Leadership in Agile (and why it fails)

Agile has become something of a buzzword as teams, projects, and large enterprises rush to unlock the value that a well-executed Agile approach can deliver.

I recently experienced a self-organised transformation from Waterfall to Agile for a leading financial services organisation. Having seen a large-scale transformation up close, I noticed there was a lot of confusion about how change, and in particular leadership; needs to look.

While the concept may have merit, experience shows implementation can be ill-considered.

Most of us have read the brochure – Agile is about people over process, just enough just in time, releasing value early, and self-organising teams (among other things). The one that individuals and entire organisations often interpret to meet their circumstance is self-organising teams.

In some organisations, the concept of self-organising teams is used to validate cost reduction initiatives that result in a loss of leadership, using the frequently uttered phrase – “the squad will define it” – to qualify the decision.

While the concept may have merit, experience shows implementation can be ill-considered.

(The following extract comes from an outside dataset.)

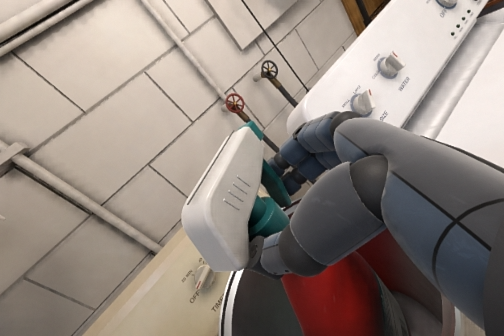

When self-organised teams fail

During a recent restructure, one such organisation decided to reduce delivery team numbers and in doing so, removed the leadership roles and cut a project from five development squads to part of one (who were given accountability for all of the consolidated backlogs). This squad was then expected to “self organise” the leadership function.

The squad members who adopted the leadership function found themselves too busy managing stakeholders to be able to produce any meaningful contribution to team output, let alone have time to develop the team culture.

Backlog development and outputs subsequently stalled – seeding an environment of frustration that negatively impacted the team’s morale, which in turn, lowered output to near zero. The lack of dedicated and experienced leadership to manage the impact on morale and culture made things worse.

Self-organising or not, the team should not have been expected to resolve this themselves. They lacked individuals with the experience needed to build an Agile self-organised environment, and the leadership skills to nurture the needed culture and manage stakeholder expectations.

Self-organised team leadership

Rather than reducing leadership when cutting costs and assuming “the squad will define it”, organisations should be identifying and developing the critical leadership skills needed to ensure their teams can deliver the initiatives as expected.

You end up with a team culture of working together, positive and proactive review, and incremental improvement.

Agile leaders are needed to maintain alignment to the objective while nurturing a culture of empowered decision making. By empowering teams to make their own decisions, they create a culture of ownership where teams and individuals become accountable for the outcome. Individuals then turn to their squads and delivery partners to create the same sense of ownership in decision making.

Experienced leaders support the development of capabilities in a small group of individuals while holding the larger group accountable. This can transition the frustration and low output culture to create an open environment where issues can be viewed positively, where team members collaborate on outcomes, and each member takes ownership for delivery. Everyone effectively becomes a leader – they recognise the desired behaviours and outcomes, and coach others to the desired objectives. The entire team becomes a self-correcting ecosystem capable of collaboration, conflict resolution, positive engagement and open communication.

You end up with a team culture of working together, positive and proactive review, and incremental improvement. This drives overall performance improvement within the squads, portfolios, programs and across the organisation.

This is the foundation of self-organised teams, but it is only achievable with a proactive approach to leadership sponsored throughout the organisation.


Leadership in Agile


The needed leadership capability

When executed well, Agile leadership builds and nurtures a culture that empowers self-organised teams to succeed. It is a specialist capability that transitions decision making from a traditional top-down model to an autonomous environment, that balances individual and team requirements with the organisational objectives. Done successfully, the organisation can improve market relevance through timely iterative outputs closely aligned to the business and market needs.

Self-organised teams need the leadership function to:

  • Articulate the business objectives clearly, explain the ‘why’ to empower and ensuring understanding, and support the development of teams and individuals to reach those goals;
  • Create and maintain a culture that balances guidance and individual development with the delivery of business value to ensure the organisation achieves the investment objectives.
  • Transition traditional leader models to become more coach and teacher orientated (and supporting others in their teams to do the same); and
  • Continue to develop a self-sustaining culture.

Organisations that proactively invest in leadership functions can expect self-organised teams to become sustainable, scalable and capable of delivering the value sought over time.

Those who see it as a mechanism to cut costs and reduce leadership overheads will likely realise a very different outcome.